Dank der Unterstützung wurden ein sogenanntes FeNO-Gerät sowie ein Masimo-System angeschafft. Das FeNO-Gerät misst den Anteil von Stickstoffmonoxid (NO) in der Ausatemluft, das Masimo-System ermittelt den Hämoglobinwert im Blut. Beide Geräte ermöglichen somit schnelle, schonende und zugleich aussagekräftige Untersuchungen über den gesundheitszustand der Patientinnen und Patienten und ergänzen die bestehende Diagnostik am Standort Füssen.

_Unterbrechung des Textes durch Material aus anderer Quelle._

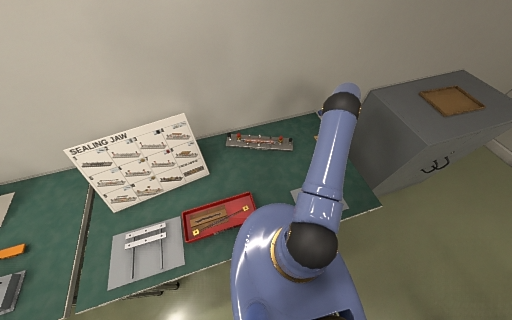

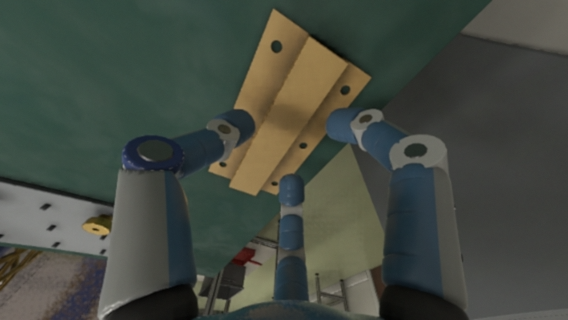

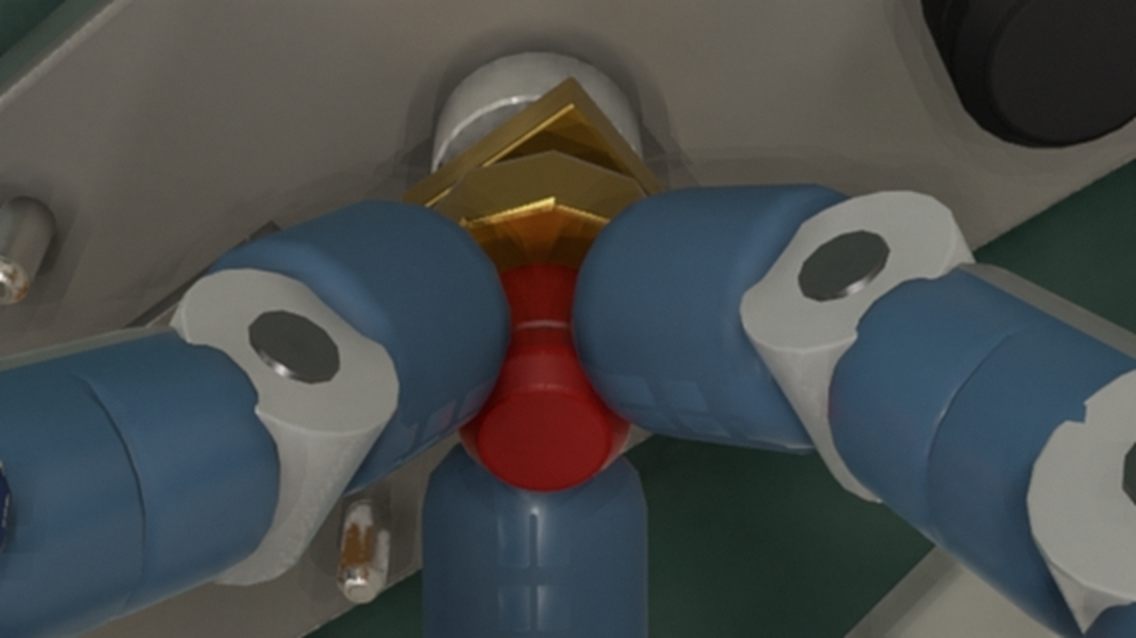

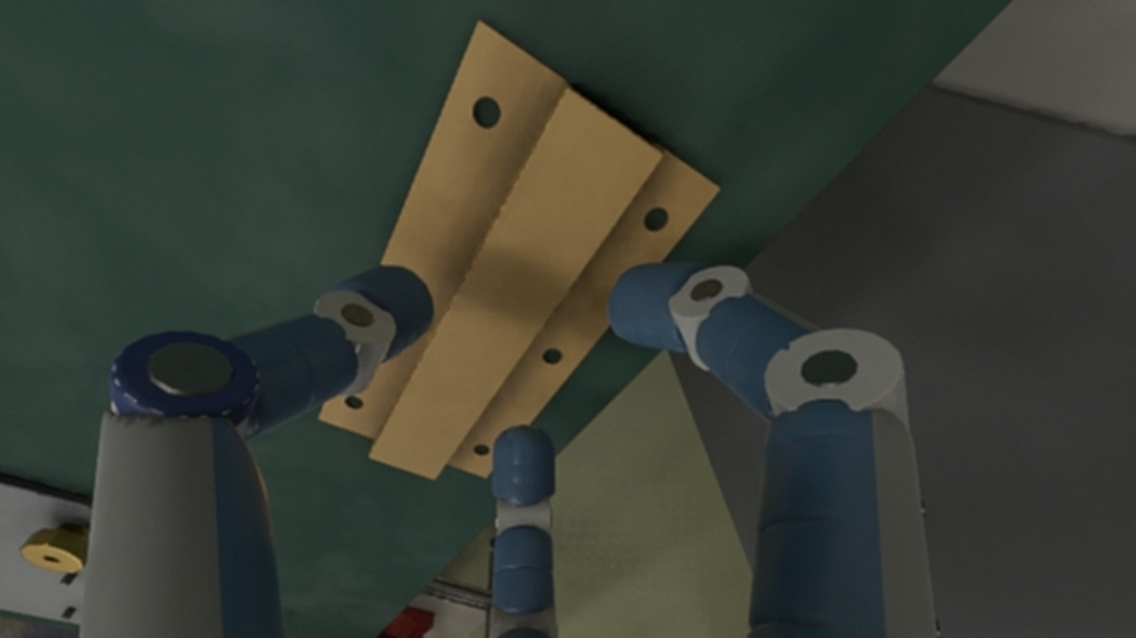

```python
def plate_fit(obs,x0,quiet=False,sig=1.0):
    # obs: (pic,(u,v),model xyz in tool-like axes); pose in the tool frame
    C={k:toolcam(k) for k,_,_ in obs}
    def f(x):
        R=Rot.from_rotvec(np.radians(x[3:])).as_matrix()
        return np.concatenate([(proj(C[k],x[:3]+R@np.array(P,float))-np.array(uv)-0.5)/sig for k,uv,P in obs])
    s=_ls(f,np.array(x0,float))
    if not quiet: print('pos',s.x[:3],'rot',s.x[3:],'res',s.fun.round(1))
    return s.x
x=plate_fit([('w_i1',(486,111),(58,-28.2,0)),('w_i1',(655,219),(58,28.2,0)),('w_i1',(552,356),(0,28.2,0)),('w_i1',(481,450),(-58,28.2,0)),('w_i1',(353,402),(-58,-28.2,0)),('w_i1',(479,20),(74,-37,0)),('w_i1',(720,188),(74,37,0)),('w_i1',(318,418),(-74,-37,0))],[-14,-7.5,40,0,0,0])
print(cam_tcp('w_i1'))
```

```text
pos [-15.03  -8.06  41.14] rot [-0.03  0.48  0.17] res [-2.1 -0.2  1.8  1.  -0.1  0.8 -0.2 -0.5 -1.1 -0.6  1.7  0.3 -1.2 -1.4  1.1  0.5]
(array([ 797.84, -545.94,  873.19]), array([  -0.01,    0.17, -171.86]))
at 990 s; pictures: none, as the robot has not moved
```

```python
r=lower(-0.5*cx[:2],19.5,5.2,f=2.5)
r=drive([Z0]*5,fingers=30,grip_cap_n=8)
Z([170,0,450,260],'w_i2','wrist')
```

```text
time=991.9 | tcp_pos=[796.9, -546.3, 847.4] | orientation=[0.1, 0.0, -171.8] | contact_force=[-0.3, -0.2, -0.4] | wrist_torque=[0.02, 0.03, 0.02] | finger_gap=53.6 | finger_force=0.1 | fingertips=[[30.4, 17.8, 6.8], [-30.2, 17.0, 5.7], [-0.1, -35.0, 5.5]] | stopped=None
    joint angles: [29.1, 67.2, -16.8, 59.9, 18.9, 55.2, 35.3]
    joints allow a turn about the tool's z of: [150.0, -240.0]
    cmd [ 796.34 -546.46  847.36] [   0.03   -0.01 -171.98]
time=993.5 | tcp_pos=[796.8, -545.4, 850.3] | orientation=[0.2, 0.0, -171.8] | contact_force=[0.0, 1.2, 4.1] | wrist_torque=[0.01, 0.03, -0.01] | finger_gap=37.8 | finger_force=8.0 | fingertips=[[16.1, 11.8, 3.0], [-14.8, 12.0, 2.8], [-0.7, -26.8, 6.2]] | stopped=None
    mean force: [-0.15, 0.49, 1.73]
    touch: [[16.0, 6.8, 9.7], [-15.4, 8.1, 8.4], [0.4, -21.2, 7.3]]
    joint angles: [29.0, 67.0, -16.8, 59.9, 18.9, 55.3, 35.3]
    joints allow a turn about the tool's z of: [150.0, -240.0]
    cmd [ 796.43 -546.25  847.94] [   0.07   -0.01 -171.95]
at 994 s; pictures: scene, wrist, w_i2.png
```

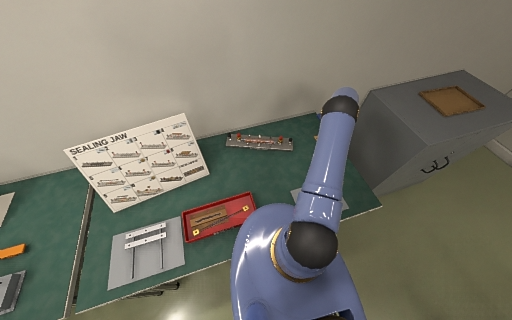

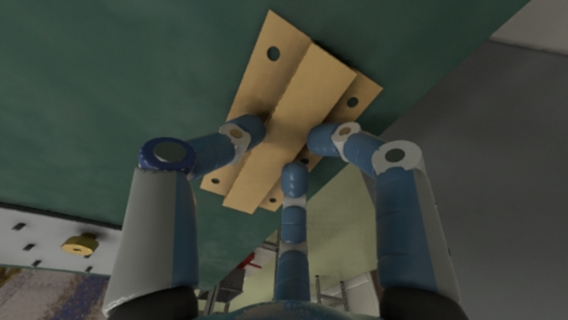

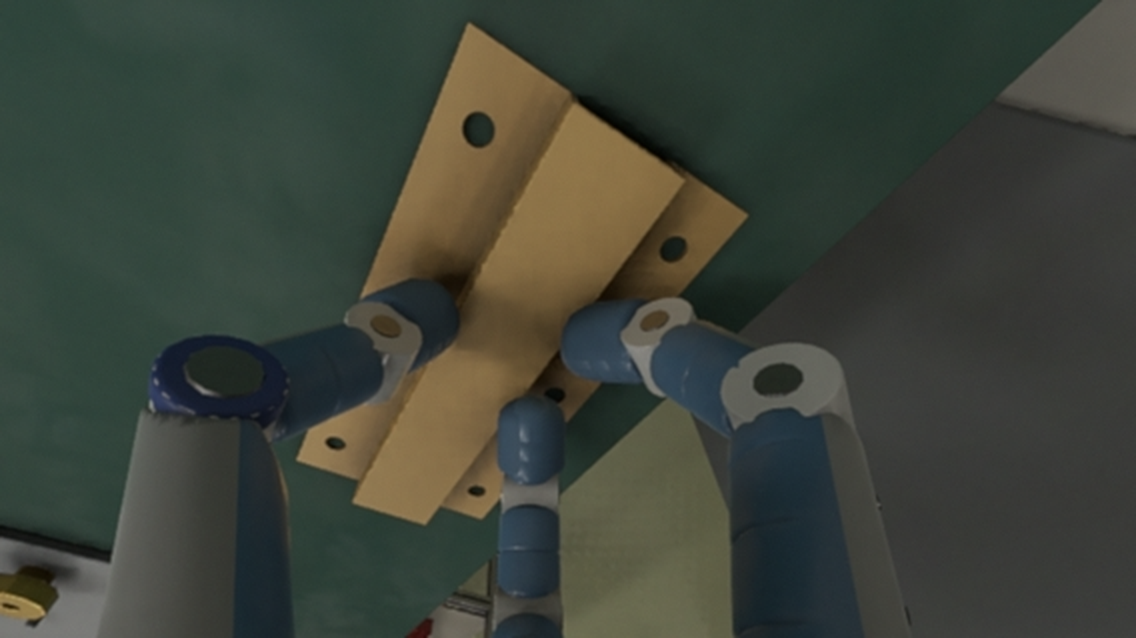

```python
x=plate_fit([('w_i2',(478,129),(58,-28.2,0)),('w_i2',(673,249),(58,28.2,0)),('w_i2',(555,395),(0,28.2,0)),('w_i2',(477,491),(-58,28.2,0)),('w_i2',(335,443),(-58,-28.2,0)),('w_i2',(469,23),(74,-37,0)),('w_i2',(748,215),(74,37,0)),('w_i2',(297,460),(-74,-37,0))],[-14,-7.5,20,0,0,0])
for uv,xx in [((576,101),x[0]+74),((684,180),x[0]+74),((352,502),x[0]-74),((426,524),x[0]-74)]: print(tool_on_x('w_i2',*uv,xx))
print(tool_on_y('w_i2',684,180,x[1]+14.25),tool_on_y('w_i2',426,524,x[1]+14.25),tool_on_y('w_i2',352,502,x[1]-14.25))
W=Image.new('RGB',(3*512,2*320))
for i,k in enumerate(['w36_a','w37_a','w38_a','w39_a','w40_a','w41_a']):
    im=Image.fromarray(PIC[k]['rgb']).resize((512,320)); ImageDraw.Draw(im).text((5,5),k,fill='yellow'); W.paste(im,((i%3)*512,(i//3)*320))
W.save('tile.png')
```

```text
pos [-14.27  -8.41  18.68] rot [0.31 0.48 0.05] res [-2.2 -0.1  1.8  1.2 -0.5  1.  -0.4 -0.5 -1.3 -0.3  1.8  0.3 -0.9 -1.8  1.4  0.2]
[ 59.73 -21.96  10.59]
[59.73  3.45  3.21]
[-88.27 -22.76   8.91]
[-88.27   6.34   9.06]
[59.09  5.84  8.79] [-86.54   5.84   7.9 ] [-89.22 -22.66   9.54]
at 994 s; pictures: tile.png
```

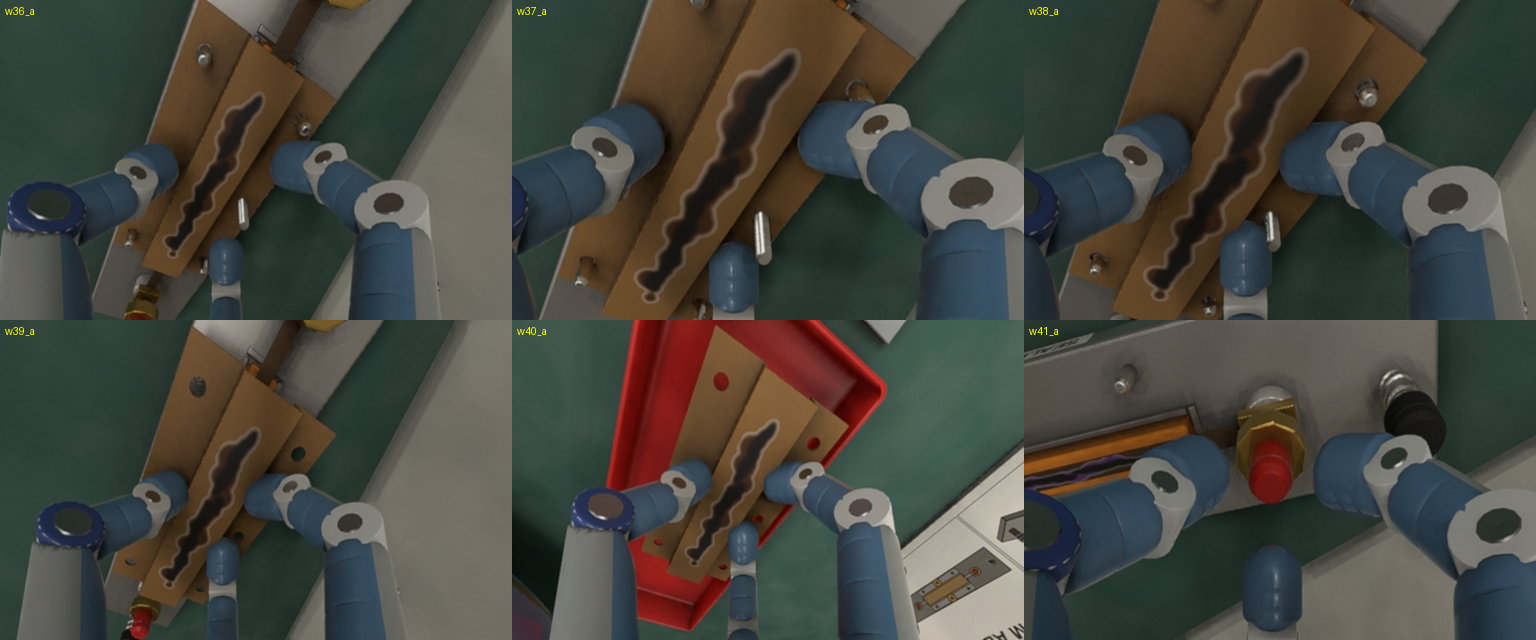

„Die FeNO-Untersuchung ist nicht-invasiv, dauert nur wenige Minuten und lässt sich gut in den Behandlungsablauf integrieren“, erklärt Dr. Juliane Herpich, Fachärztin für Innere Medizin und Pneumologie in der Klinik Füssen. „Damit können wir die Entzündungsaktivität der Atemwege erfassen und insbesondere bei Asthma bronchiale Diagnose, Therapieentscheidung und Verlaufskontrolle gezielt unterstützen.“
Auch das neu angeschaffte Masimo-Gerät trägt zu einer verbesserten Versorgung bei. Es ermöglicht die Messung des Hämoglobinwertes – also des roten Blutfarbstoffs – innerhalb kürzester Zeit und ohne Blutabnahme. „Innerhalb von etwa 30 Sekunden liegt ein Ergebnis vor – und das ganz ohne Einstich“, erläutert Dr. Steffen Vennemann den Vorteil des neuen Geräts. „Gerade vor geplanten Operationen hilft uns das, eine Blutarmut frühzeitig zu erkennen und entsprechend zu reagieren. Das erhöht die Sicherheit für den Eingriff und kann Komplikationen wie Wundheilungsstörungen reduzieren.“
Die präoperative Hämoglobinmessung ist Teil des sogenannten Patient Blood Managements. Ziel ist es, unnötige Bluttransfusionen zu vermeiden, die Patientensicherheit zu erhöhen und den Klinikaufenthalt zu verkürzen.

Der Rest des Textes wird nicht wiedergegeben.